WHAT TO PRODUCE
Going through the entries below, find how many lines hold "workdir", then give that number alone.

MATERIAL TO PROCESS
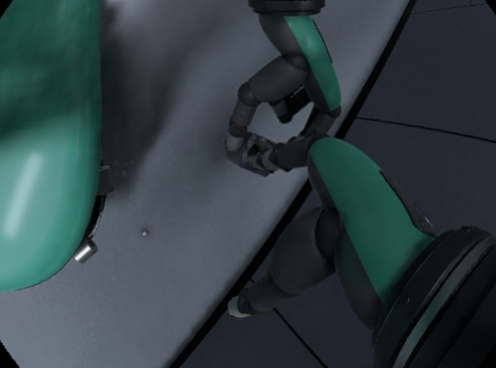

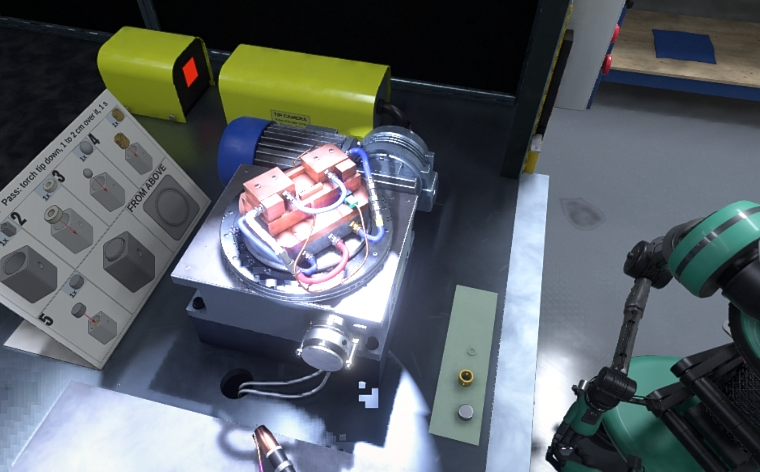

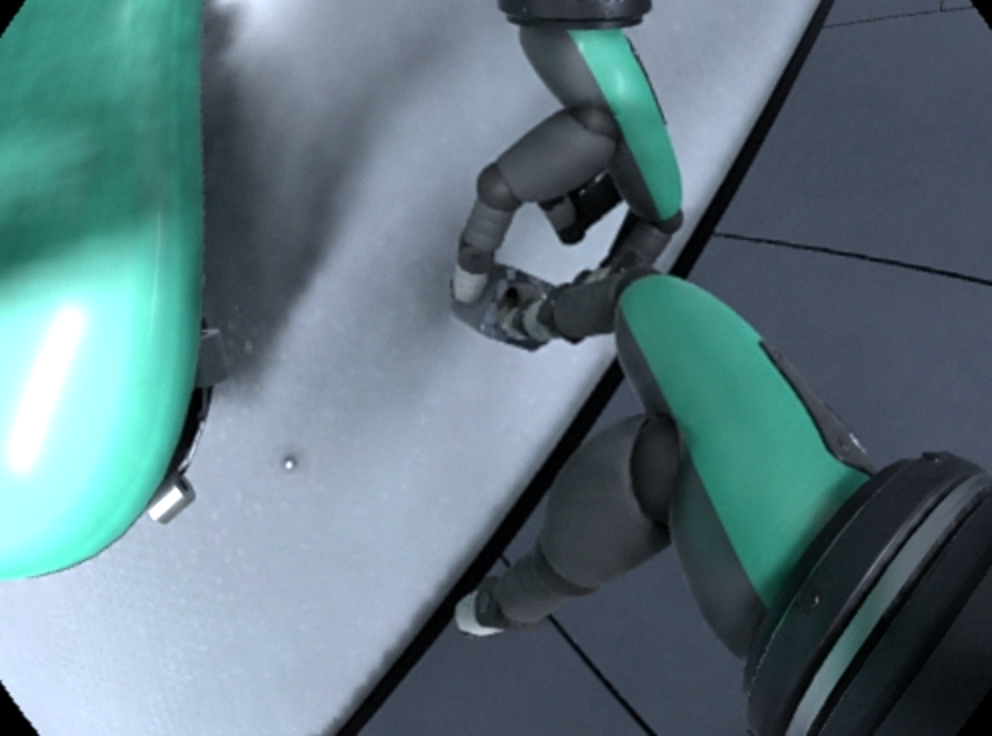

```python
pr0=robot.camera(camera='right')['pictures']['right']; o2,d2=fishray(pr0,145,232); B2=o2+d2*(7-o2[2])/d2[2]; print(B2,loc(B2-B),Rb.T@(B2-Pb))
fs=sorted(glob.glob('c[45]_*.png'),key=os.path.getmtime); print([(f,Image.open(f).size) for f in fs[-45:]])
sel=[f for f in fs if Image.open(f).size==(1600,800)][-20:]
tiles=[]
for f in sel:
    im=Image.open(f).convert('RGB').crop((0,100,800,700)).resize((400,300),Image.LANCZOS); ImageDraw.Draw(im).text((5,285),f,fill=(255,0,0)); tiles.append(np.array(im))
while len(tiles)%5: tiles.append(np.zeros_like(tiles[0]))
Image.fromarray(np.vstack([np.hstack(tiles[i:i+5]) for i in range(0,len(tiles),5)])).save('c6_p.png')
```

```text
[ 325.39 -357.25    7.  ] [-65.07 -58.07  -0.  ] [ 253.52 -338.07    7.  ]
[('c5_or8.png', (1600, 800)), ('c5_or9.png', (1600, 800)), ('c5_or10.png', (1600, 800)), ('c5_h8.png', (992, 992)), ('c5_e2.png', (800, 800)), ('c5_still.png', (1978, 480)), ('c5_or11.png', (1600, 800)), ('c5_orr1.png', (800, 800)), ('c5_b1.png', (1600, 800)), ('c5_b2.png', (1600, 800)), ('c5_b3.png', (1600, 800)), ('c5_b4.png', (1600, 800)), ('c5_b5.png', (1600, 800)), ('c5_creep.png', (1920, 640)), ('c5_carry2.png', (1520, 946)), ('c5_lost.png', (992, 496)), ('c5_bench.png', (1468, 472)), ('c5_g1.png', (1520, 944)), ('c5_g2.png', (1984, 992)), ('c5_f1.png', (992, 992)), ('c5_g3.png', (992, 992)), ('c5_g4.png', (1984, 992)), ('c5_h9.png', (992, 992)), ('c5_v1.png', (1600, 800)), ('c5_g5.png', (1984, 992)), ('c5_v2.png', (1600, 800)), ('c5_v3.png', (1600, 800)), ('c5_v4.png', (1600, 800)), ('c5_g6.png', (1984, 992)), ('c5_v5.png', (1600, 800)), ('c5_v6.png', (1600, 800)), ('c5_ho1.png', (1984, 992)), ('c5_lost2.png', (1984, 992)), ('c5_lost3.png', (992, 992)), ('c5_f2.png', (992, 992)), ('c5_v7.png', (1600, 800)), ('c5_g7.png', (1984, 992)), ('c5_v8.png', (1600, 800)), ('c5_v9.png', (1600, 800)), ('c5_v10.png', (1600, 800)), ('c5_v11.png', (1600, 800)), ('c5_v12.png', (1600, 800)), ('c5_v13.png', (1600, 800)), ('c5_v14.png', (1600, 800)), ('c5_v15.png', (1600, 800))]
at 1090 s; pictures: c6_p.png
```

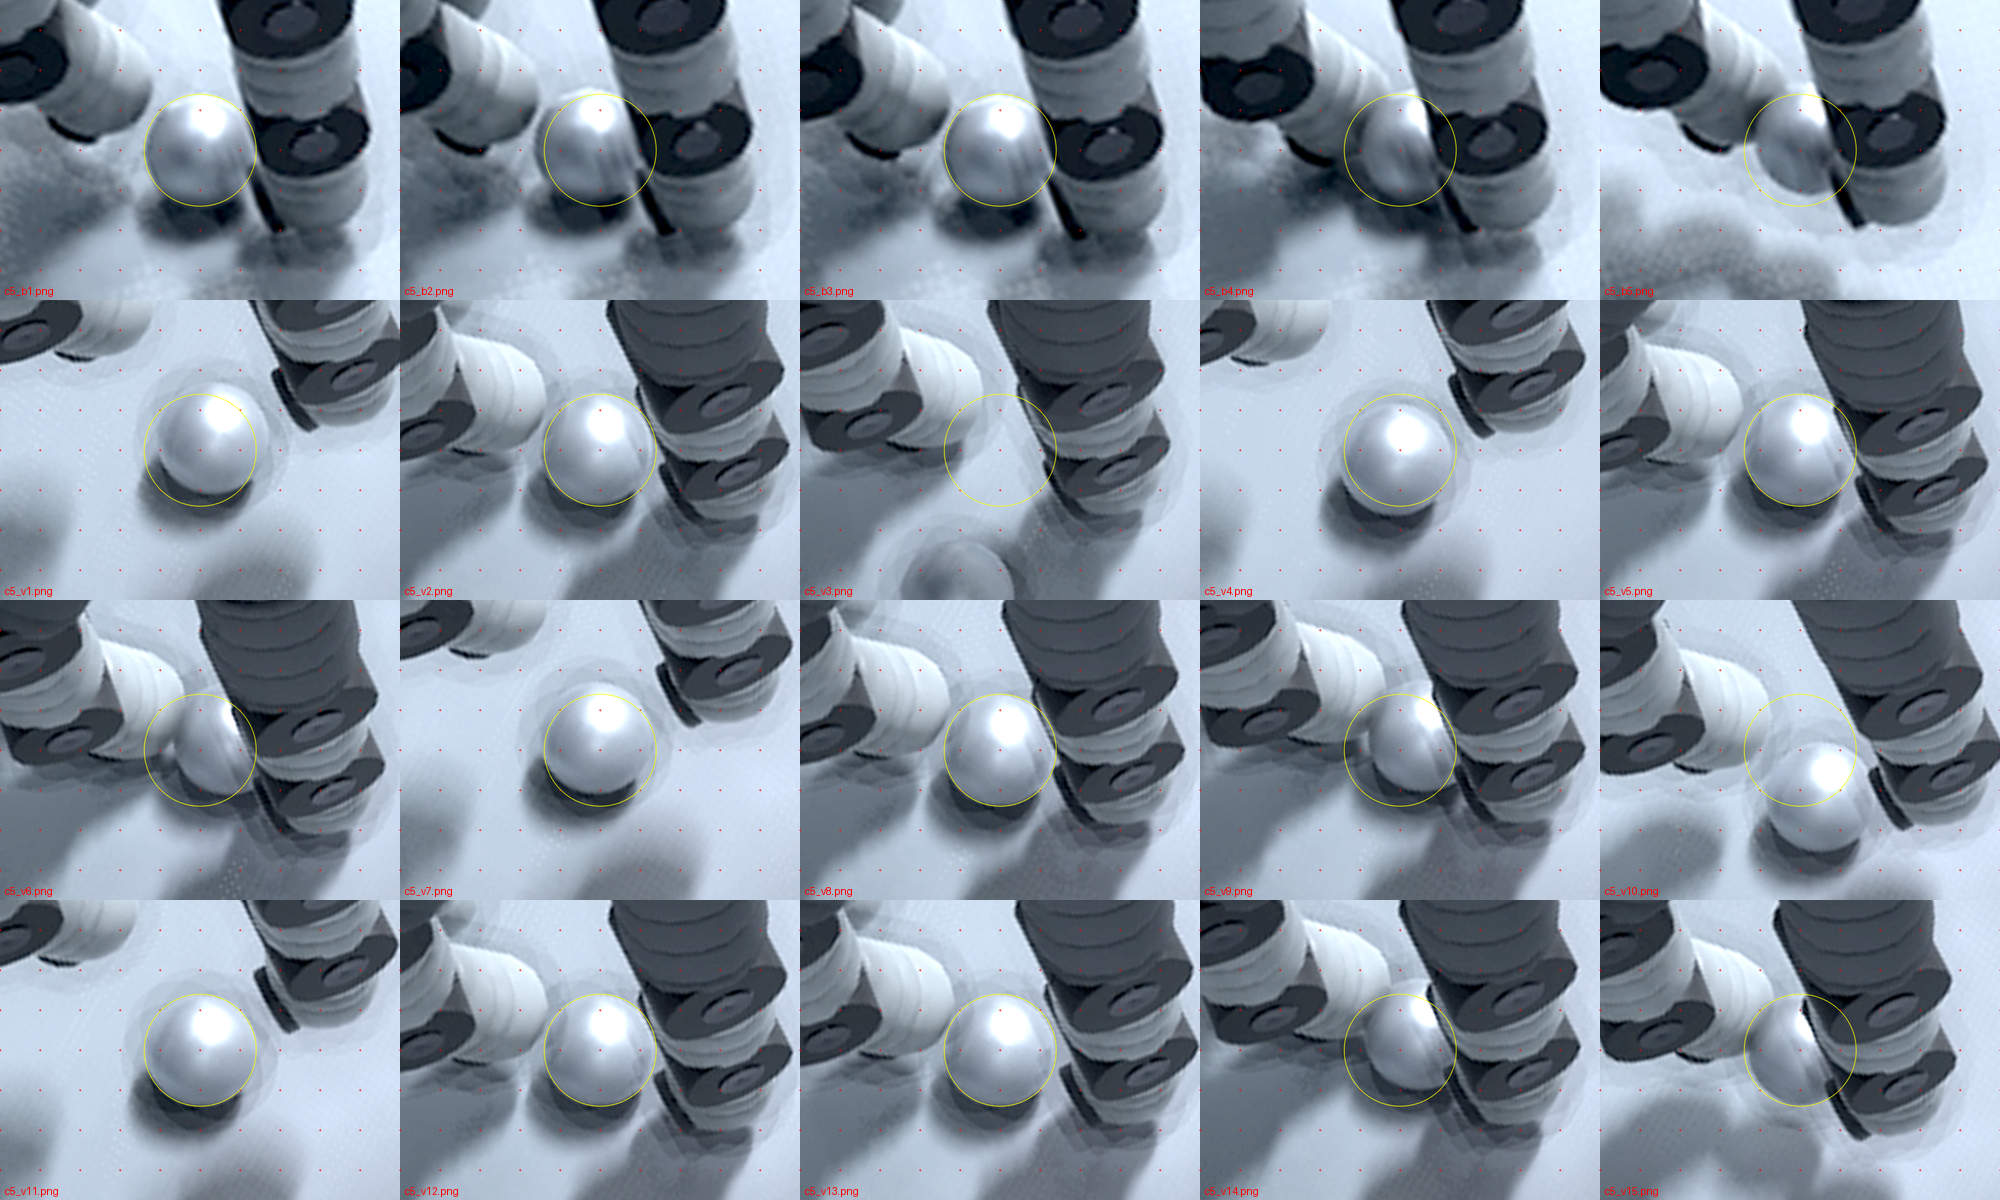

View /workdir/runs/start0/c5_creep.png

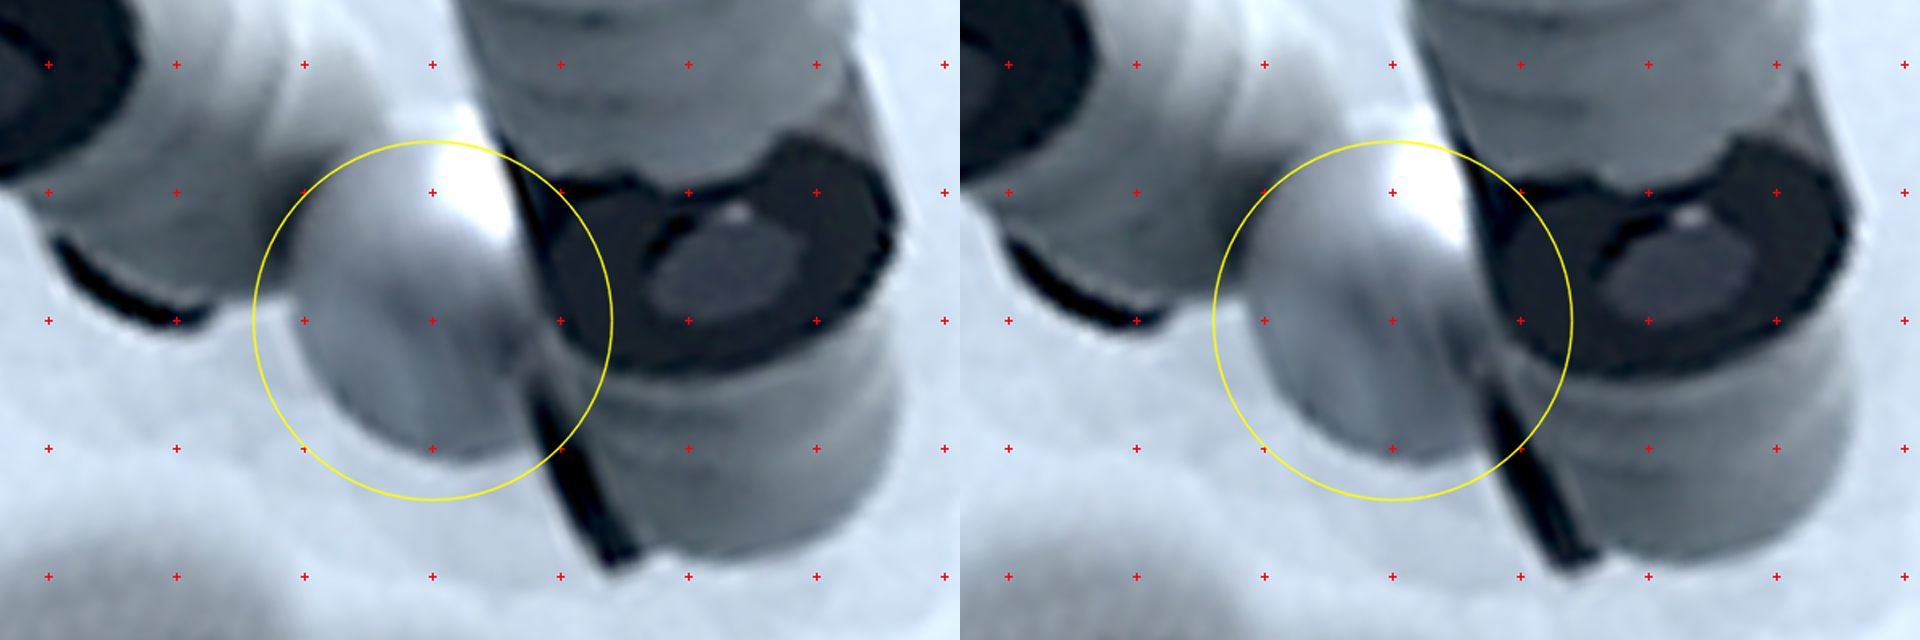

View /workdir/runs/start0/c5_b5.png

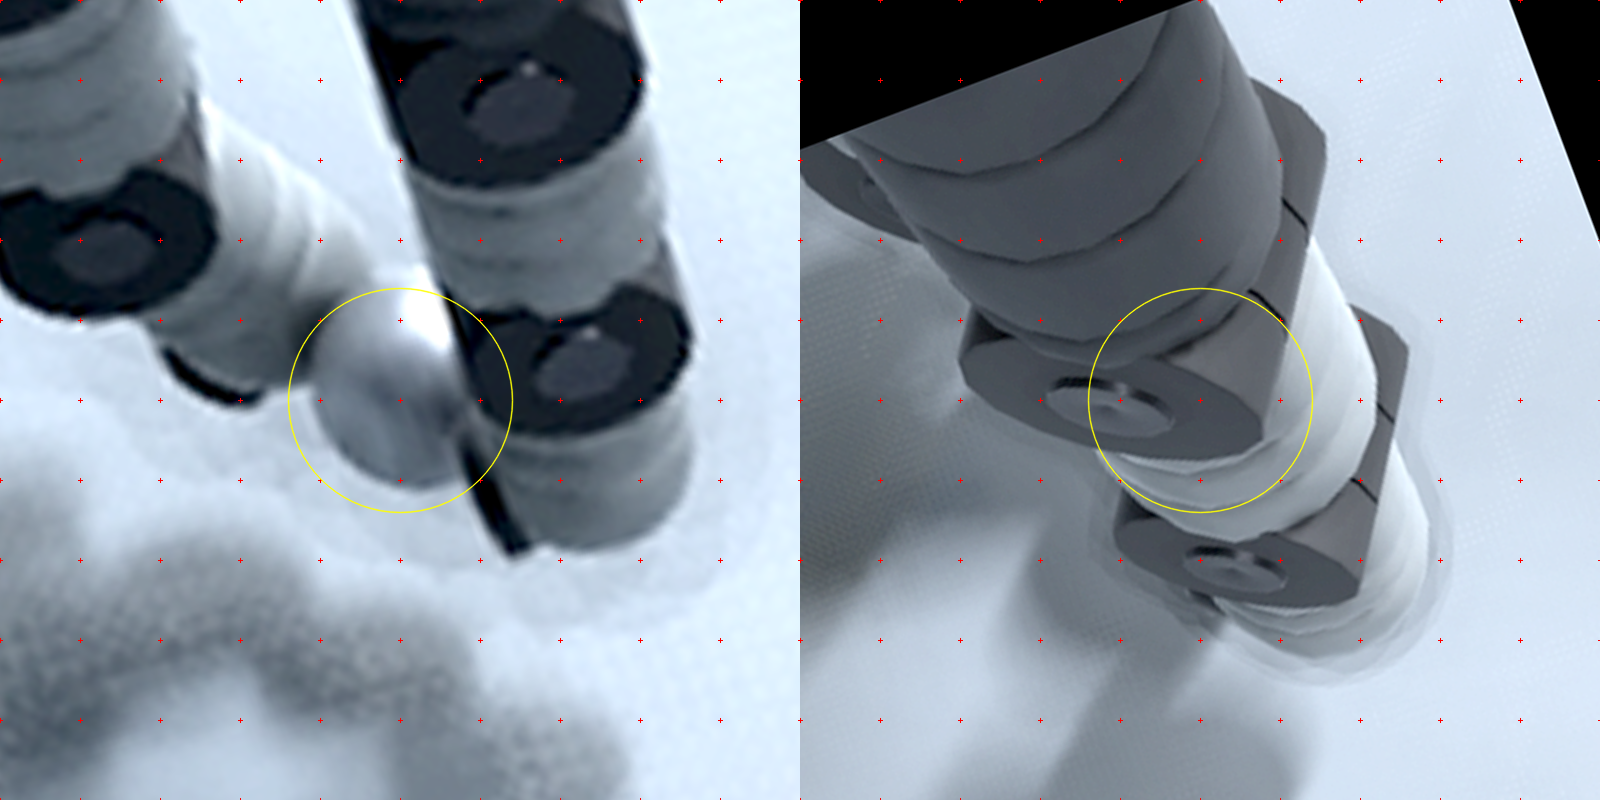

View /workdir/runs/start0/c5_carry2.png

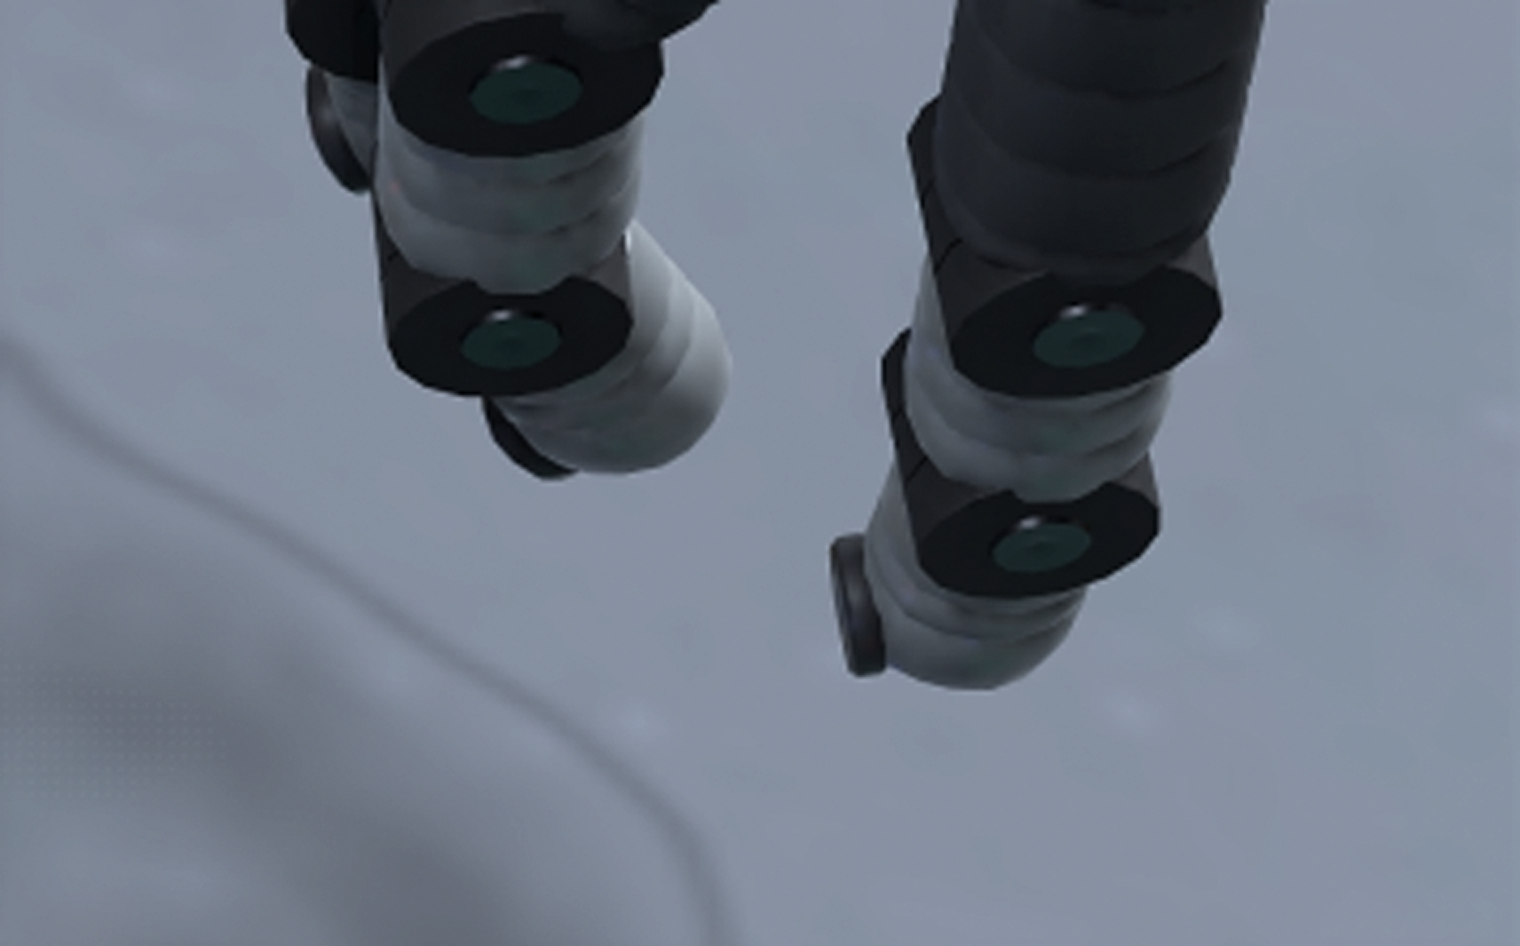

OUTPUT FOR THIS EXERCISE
3